А постовые между тем приближались. Один из них, тот, что шел справа, со стороны водителей, нагнулся и заглянул в боковое стекло.
Петр замер, готовый немедленно кинуть руку к ключу зажигания и... Пока эти будут паниковать, он, конечно, немного успеет оторваться от погони... И он замер, прикрыв глаза и делая вид, что дремлет. Но, почувствовав, что называется, всей кожей чужой взгляд, устремленный на него, набрал полную грудь воздуха, медленно повернул голову направо и «встретил» глаза милиционера.
Тот приветливо улыбнулся, отчего у Петра вмиг стала вся спина мокрой, и отдал честь. Потом выпрямился, и оба постовых перешли к машине, стоявшей впереди Щеткина, к синей иномарке. Петр запоздало и чисто механически кивнул милиционерув ответ, чувствуя, как с него начинает медленно сползать неимоверный груз.
Он не мог поверить. Но мысль, вращаясь в башке со сверхсветовой скоростью, подсказала ему: дурила, они же по номерному знаку определяют, кому, какому ведомству принадлежит машина! И «Волга» из Генеральной прокуратуры – не самое редкое тут явление... Господи, пронесло! Нет, будь сейчас на торпеде этот расхожий набор иконок, Петр Щеткин перекрестился бы и поцеловал каждую...
С трудом отходя от пережитого волнения, он вдруг обнаружил, что зеленый «Форд» уже не стоит на своем месте. Взгляд Петра заметался, и, к своему новому облегчению, Щеткин обнаружил его выезжающим из ворот служебной стоянки.
«Все! – приказал себе майор. – Больше, кровь из носу, не отвлекаться ни на что!»...
Колокатов помчался, словно за ним гнались, по Садовому кольцу в сторону Крымского вала и дальше, к Зубовскому, Смоленскому бульварам, до Садовой-Каретной, где свернул на Петровку. И остановился напротив проходной известного дома под номером тридцать восемь.
Бодро выскочив из машины, Колокатов, не обращая внимания на транспорт, нагло пересек улицу и вошел, сунув постовому под нос удостоверение, во двор.
«Чего ему надо в ГУВД? – вопрос естественный. – Неужели у него есть там свои люди?
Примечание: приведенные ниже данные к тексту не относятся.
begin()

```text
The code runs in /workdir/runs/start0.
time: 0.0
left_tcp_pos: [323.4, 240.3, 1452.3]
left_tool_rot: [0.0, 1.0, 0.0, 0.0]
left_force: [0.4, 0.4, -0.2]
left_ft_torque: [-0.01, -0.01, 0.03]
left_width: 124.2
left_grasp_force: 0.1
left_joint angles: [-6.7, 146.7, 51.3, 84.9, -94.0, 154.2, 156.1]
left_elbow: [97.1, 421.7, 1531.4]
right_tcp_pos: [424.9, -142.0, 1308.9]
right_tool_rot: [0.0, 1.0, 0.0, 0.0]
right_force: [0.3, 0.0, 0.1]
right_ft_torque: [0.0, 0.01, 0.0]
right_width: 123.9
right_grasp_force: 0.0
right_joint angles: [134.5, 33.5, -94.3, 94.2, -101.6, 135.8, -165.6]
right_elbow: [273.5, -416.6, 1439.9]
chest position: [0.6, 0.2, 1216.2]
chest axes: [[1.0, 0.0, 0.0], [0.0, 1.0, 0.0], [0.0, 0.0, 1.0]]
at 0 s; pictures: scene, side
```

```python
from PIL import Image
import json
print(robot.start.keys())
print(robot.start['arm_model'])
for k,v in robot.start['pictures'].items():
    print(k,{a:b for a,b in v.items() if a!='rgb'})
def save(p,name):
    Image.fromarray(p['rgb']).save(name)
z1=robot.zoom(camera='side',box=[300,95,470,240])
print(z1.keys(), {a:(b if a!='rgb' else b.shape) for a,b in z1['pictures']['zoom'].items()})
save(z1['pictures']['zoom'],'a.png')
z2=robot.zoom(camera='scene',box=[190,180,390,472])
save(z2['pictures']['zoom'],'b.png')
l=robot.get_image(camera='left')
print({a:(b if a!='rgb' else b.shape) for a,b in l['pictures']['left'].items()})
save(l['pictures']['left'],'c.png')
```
Да быть того не может... А почему не может? Ведь намекал же Меркулов, что и в прокуратуре, и в милиции – кругом „кроты“! И всегда были, если рассуждать по правде! Одних только „оборотней“ – вон их сколько оказалось в том же прославленном, орденоносном МУРе...
Колокатов появился быстро. В руках у него была черная сумка – небольшая, но, заметно, не пустая.
Дальнейший путь лежал опять по Садовому кольцу до Долгоруковской улицы и затем поворот направо, в сторону Савеловского вокзала.
«Форд», конечно, спорая машинка, и поспевать за нею Петру было тяжеловато, хотя мотор «Волги» гудел ровно: видно, механики хорошо следили за транспортом своего начальства.
Первая остановка, которую сделал Дима Коло-катов, словно по внезапному наитию, была возле какого- то банка вскоре после Лесной улицы. Причем этот гад, совершенно не считаясь с правилами дорожного движения, «нырнул» чуть ли не из крайнего левого ряда вправо и затормозил у бровки тротуара. Естественно, не ожидавший подобного финта Щеткин не успел вовремя отреагировать и вынужден был проскочить вперед и потом, оглядываясь, сдавать назад, но не слишком близко, чтобы не «засветиться» раньше времени.